Um atrás do outro, às vezes mais de um na mesma rua, e que sobrevivem mesmo com a competição com as grandes redes. Os mercadinhos de bairro são marca registrada de Porto Alegre e não param de se reinventar. Praticidade perto de casa, venda por caderninho e até relação afetiva com os estabelecimentos são alguns dos motivos que mantêm os negócios em atividade.
Atualmente, são pelo menos 1.867 minimercados em funcionamento na Capital. Desde 2021, a partir de decreto federal que criou a Lei da Liberdade Econômica, os negócios desse tipo passaram a ser dispensados de licenciamento, o que impede mapear o número exato de negócios, explica a Secretaria Municipal de Desenvolvimento Econômico. Mas ainda que muitos pontos tenham fechado nos últimos anos, o setor segue sendo de oportunidade.
– Chegou um tempo que teve 6 mil pontos de vendas. Depois, a crise deteriorou o setor, mas voltou a ter nova procura porque, principalmente para quem é do Interior, os mercadinhos são oportunidade de negócio, de emprego, e sempre tem clientela – diz o presidente da Associação dos Minimercados de Porto Alegre (Rede Ammpa), Odir Fetzer.

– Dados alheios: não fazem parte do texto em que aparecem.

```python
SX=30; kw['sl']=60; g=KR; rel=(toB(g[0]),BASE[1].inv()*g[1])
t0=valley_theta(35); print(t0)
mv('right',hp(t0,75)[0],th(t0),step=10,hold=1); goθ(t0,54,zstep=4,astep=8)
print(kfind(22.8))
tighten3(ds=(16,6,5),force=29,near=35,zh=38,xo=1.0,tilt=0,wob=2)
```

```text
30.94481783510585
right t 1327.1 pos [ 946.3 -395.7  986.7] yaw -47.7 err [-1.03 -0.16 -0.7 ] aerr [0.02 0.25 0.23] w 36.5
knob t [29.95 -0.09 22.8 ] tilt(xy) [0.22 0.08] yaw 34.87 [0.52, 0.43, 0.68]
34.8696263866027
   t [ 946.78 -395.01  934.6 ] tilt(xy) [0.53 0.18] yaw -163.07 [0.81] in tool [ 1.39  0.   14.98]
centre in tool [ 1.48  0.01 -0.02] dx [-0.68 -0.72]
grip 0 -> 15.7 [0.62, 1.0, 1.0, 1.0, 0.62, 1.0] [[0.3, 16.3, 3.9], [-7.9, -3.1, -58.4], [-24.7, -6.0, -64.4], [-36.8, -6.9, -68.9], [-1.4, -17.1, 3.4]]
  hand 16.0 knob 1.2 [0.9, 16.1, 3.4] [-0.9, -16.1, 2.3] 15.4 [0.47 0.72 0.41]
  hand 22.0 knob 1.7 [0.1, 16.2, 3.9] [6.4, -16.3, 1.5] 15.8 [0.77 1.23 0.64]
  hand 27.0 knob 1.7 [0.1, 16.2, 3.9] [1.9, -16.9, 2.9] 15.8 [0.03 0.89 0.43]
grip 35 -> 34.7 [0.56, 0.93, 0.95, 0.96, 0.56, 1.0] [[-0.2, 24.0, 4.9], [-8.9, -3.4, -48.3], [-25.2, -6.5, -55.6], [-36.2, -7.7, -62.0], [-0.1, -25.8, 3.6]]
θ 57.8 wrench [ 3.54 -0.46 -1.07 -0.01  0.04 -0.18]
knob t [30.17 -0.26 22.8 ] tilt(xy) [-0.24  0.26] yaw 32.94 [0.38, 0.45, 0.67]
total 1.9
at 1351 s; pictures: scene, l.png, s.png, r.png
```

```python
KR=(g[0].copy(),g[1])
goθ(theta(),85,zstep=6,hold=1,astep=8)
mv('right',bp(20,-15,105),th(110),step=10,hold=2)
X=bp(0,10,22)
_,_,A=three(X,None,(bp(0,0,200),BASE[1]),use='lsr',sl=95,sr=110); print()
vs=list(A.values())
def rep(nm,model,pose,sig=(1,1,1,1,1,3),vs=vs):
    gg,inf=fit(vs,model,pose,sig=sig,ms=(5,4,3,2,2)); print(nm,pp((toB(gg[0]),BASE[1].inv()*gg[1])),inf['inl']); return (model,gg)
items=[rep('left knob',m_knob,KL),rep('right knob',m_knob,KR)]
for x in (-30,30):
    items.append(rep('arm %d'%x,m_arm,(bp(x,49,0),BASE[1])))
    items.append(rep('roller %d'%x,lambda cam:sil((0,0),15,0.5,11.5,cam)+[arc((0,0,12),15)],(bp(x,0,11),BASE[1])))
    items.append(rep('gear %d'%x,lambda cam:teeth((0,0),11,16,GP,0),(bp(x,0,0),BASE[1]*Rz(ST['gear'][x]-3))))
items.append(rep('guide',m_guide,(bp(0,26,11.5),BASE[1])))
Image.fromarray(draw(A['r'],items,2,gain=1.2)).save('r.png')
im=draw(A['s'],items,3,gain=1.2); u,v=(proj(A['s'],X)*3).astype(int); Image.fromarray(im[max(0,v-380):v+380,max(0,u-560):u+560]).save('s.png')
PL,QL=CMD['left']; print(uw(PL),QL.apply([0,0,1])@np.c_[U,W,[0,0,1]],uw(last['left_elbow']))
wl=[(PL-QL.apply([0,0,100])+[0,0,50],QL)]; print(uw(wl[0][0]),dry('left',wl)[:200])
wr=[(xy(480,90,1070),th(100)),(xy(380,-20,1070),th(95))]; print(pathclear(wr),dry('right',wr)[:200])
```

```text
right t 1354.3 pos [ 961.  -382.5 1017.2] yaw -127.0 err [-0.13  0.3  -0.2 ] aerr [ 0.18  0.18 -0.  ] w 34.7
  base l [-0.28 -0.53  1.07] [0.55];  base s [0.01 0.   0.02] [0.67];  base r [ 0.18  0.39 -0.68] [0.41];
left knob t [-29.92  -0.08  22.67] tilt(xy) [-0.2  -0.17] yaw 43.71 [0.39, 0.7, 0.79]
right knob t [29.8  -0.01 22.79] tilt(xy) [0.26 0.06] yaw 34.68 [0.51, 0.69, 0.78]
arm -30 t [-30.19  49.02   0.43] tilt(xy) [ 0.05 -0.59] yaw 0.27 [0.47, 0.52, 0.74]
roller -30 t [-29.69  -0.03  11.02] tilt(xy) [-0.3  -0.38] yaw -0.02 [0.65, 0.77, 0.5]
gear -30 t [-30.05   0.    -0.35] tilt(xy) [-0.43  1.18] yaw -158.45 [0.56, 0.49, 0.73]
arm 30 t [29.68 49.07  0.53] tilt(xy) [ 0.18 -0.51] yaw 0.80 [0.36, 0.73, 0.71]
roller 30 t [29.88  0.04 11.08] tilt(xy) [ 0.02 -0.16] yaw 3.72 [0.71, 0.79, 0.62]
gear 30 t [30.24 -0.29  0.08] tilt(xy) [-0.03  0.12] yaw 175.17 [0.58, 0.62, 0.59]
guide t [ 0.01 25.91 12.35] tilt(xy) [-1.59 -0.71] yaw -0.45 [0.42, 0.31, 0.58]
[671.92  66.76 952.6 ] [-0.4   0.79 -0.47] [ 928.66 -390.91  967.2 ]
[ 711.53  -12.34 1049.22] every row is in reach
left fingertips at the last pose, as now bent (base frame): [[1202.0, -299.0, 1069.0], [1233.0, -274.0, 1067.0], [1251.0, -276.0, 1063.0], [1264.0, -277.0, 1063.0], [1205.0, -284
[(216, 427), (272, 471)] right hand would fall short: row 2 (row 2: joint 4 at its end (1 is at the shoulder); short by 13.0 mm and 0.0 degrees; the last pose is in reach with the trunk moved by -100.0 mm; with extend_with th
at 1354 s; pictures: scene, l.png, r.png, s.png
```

O tradicional que se adapta
Há 25 anos no mesmo ponto de esquina na Avenida Ijuí, no bairro Petrópolis, o Mercado Basso é referência na vizinhança. Não só pelo longo tempo de portas abertas, mas também pela presença do comerciante Claudiomiro Basso no comando. No mundo dos mercadinhos da Capital, é comum que a administração dos empreendimentos passe por vários donos, com frequentes vendas dos pontos.
Contando o tempo que foi funcionário em outros minimercados logo que se mudou de Progresso, no Vale do Taquari, para Porto Alegre, o proprietário soma 37 anos trabalhando no ramo e observando a evolução do setor. A experiência, conta Basso, fez dominar todos os departamentos, do caixa ao açougue. Mas o que mais lhe chama atenção é a digitalização do negócio ao longo dos anos. A informatização permitiu tanto maior controle de estoque e de fluxo quanto a venda pelos canais digitais.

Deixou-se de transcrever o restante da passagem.